A Treasury decision to cut £450m from this year’s housing budget looks set to spell the end of the Kickstart scheme to restart stalled sites and Labour’s plans to transform council housebuilding
The Homes and Communities Agency (HCA) this week confirmed that both programmes will be wound down once decisions are made over which of the planned developments already in the system can now proceed.
Sir Bob Kerslake, chief executive of the HCA, said: “Effectively this will close Kickstart as a national programme.” An HCA spokesperson later confirmed: “We are closing LANB [Local Authority New Build] as a national programme.”
The news came after the Treasury this week said it was cutting £220m from the HCA’s budget, in addition to £230m cut at the end of May. All uncontracted HCA schemes have been on hold since the election, pending this week’s decision.
Kerslake said the agency would now ask its regional teams to decide which schemes will go ahead and which will be cut by the end of the month. Schemes on hold include standard affordable housing, £214m of Kickstart, and local authority new build. However, rather than the original criteria under which developers bid, schemes will now be assessed simply by how much affordable housing they produce.
ڶ also understands that councils are liable to lose out through this process because the Treasury has changed the rules under which it assesses the value for money of those schemes. Having previously disregarded the fact local authorities would commonly supplement grant with further council borrowing in order to build homes, it will now take this into account, meaning very few will be as cheap as housing association schemes.

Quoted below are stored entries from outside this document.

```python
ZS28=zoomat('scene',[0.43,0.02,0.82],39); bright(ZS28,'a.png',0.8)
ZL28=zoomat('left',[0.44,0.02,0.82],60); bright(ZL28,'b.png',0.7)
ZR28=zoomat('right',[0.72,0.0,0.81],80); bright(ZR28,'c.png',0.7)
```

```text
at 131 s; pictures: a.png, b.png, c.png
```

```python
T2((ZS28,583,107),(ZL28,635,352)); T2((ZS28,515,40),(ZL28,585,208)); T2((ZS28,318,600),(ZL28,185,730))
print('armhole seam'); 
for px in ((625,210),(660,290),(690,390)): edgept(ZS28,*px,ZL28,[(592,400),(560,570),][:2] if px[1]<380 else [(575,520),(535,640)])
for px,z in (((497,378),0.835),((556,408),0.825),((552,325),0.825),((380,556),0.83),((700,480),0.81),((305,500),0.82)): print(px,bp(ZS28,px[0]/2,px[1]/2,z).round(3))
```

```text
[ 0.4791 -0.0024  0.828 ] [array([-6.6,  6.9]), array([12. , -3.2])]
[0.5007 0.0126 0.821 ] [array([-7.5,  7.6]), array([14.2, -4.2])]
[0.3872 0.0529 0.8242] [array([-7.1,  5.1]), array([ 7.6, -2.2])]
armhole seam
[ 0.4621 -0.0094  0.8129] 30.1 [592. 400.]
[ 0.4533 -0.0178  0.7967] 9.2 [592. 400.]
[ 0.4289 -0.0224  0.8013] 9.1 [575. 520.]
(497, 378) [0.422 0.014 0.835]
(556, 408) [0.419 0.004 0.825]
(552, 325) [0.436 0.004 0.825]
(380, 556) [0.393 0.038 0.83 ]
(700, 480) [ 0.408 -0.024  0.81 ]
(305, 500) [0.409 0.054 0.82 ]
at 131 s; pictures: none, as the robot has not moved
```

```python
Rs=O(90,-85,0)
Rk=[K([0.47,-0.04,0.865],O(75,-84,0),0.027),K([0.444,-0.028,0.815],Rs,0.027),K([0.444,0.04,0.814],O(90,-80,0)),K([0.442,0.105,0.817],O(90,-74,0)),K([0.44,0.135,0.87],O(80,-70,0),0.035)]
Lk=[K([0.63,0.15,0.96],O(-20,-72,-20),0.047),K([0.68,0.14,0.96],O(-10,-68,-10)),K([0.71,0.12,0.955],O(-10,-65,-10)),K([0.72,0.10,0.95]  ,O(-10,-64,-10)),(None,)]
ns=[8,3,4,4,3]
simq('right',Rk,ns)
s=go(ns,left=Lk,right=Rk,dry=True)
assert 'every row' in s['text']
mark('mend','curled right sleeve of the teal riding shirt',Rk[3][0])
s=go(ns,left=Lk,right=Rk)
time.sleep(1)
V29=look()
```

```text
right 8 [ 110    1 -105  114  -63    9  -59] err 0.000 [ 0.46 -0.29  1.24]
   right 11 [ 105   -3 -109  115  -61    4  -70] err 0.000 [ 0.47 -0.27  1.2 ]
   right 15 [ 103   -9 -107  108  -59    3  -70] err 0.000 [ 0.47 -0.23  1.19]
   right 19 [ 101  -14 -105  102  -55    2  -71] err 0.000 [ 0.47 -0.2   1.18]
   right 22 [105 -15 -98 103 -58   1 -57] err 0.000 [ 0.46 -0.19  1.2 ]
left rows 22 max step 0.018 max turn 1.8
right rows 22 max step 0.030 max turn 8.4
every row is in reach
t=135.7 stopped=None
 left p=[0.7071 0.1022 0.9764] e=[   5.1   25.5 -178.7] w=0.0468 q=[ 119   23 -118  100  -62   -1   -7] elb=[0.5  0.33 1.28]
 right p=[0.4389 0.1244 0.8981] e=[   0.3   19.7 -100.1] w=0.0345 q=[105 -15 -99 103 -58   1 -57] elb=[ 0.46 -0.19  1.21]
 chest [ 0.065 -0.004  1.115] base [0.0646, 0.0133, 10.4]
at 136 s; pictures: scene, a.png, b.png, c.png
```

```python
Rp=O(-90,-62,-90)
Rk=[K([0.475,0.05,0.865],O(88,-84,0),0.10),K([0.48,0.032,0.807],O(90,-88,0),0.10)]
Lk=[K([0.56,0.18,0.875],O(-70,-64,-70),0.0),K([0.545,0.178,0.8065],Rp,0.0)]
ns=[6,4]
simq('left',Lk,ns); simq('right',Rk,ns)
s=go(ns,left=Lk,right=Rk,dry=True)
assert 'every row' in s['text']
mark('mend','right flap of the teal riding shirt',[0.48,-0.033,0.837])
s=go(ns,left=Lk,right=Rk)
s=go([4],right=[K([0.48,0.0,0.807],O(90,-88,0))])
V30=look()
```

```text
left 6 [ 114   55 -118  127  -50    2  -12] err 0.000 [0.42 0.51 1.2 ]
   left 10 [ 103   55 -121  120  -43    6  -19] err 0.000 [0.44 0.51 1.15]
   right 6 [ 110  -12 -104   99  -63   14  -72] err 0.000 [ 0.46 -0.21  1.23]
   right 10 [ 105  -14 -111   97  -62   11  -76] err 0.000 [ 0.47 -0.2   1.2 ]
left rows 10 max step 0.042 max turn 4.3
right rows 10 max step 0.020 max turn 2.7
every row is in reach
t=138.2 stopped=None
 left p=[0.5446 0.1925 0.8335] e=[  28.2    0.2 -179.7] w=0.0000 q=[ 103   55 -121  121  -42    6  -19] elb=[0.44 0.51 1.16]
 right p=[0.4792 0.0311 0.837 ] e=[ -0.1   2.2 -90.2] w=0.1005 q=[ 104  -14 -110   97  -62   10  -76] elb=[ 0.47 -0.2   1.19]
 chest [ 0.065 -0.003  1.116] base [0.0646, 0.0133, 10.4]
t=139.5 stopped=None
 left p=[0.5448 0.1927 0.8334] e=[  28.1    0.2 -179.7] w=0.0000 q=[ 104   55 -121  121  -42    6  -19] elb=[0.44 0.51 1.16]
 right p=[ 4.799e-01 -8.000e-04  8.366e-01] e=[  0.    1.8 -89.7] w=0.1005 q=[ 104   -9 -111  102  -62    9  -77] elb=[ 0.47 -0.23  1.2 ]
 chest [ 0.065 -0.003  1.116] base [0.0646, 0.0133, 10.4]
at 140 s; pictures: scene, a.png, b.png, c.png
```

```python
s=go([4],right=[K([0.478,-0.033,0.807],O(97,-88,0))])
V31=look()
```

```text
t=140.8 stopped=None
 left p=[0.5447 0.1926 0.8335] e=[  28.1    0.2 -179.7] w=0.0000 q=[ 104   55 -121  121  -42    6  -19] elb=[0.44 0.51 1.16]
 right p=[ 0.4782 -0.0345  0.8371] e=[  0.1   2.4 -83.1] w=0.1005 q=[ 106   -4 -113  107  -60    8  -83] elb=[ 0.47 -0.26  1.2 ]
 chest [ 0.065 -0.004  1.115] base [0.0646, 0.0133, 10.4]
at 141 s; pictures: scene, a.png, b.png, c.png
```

However, this week’s decision did mean that a limited number of Kickstart schemes which were either signed or on the verge of signing contracts when pre-election purdah began in April, got immediate approval, gaining a total of £190m in grant. Seventy-four schemes, including phase one of Berkeley Homes’ £1bn regeneration of Kidbrooke, and Countryside’s 650-home regeneration of Canning Town, were put under review. In total Kickstart and local authority schemes worth £300m will compete for a maximum of £200m in funding.
Government cuts round-up
Rail
Transport secretary Philip Hammond this week put the £7.5bn InterCity Express Programme under review.
If scrapped, it may jeopardise the planned £1bn electrification of the Great Western Railway and £800m of platform improvements to the East Coast mainline.
Government efficiency
Paymaster general Francis Maude summoned 19 major suppliers to Whitehall this week to discuss chopping government spend.
Prisons
The government has refused to clarify whether the £4bn prison-building programme will be scrapped after justice secretary Kenneth Clarke said last week that the prison population should be reduced.
Procure21+
One contractor said the government has not communicated to suppliers since May, when those on the framework were told it was awaiting final approval.